MUTINEERS  MAY  GET  LEGAL  ASSISTANCE  FROM  GOVT - PALACE
 

MANILA,  September 27, 2004
(STAR)
Malacañang has offered legal assistance to junior military officers who took part in last year’s failed military uprising against President Arroyo if their lawyers decide to stop representing them in court.

"We have provisions on providing legal assistance," Press Secretary Ignacio Bunye said over Radio Mindanao Network yesterday.

"I believe the government is ready to provide the legal assistance of the Magdalo soldiers."

Former assemblyman Homobono Adaza, one of the soldiers’ lawyers, said he would withdraw as their counsel because he felt he was "taken for a ride" after the rebel military officers apologized to Mrs. Arroyo on nationwide television.

The soldiers had "betrayed their convictions and principles" when they made the apology to Mrs. Arroyo, he added.

He and another lawyer, Roel Pulido, were not consulted by their client when they decided to take action, Adaza said.

The rebel military officers — Army Captains Gerardo Gambala and Milo Maestrecampo; Navy Lieutenants Senior Grade Antonio Trillanes IV and James Layug; and Marine Captains Gary Alejano and Nicanor Faeldon — issued a statement read out by Gambala before Mrs. Arroyo on Friday in which they apologized to her and appealed for another chance to serve the nation.

In accepting the apology of the military rebels, Mrs. Arroyo said she cannot grant them pardon until and after they have been convicted by a civilian and a military court.

When they revolted last year, the junior military officers demanded that Mrs. Arroyo be ousted because of her alleged corruption and mismanagement of the government.

Last Saturday, Malacañang squelched suspicions that Mrs.

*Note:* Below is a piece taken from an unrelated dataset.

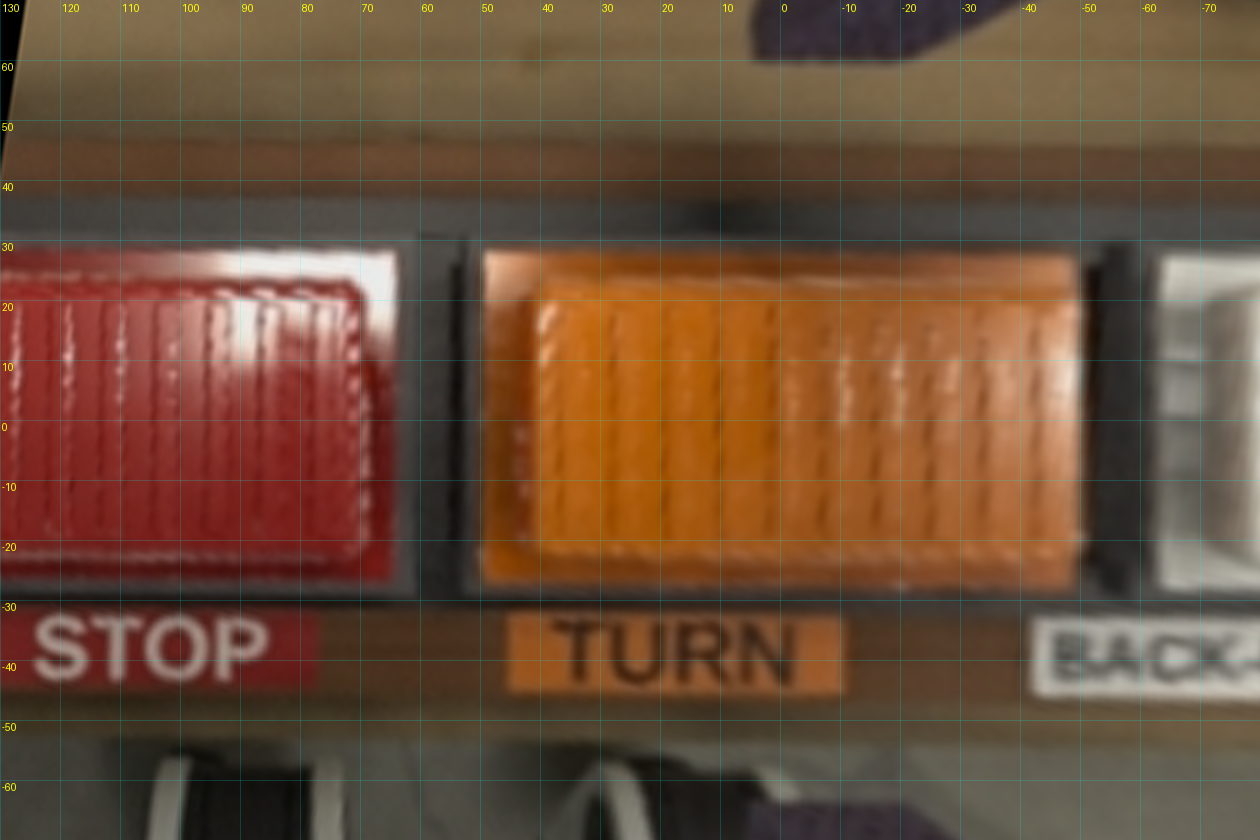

Arroyo entered into a "secret agreement" with the jailed leaders of the Magdalo group of rebel military officers in exchange for their being reinstated to active duty.

Bunye said the act of apology by the six officers and their readiness to accept the full consequences of their acts paved the way for the first step of the "principled unity and reconciliation" that Mrs. Arroyo had offered to enemies of the State.

"Their action (of apology) meets the prerequisite of a just and principled reconciliation, namely — admission of a wrongdoing, restitution or at least an offer of restitution and a promise not to repeat a wrong," he said.

"It takes courage to admit one’s fault. We hope this spirit of self-abnegation can be bolstered by a display of statesmanship at the higher levels of leadership in our society."

Bunye said the Magdalo officers, whom he described as a "picture of contrition" and no longer defiant, made it clear that their action was of their own volition.

"Nobody ordered them (to do so)," he said.

"We believe that they did not consult their lawyers about this thing. What our President promised –as far as their followers in the Oakwood mutiny is concerned, (is that) leniency would be applied to them."

Bunye was among the few Cabinet officials who joined Mrs. Arroyo at the Department of Defense in Camp Aguinaldo in Quezon City, where the six officers read a statement owning responsibility for the failed mutiny at the Oakwood Premier in Ayala Center, Makati last year.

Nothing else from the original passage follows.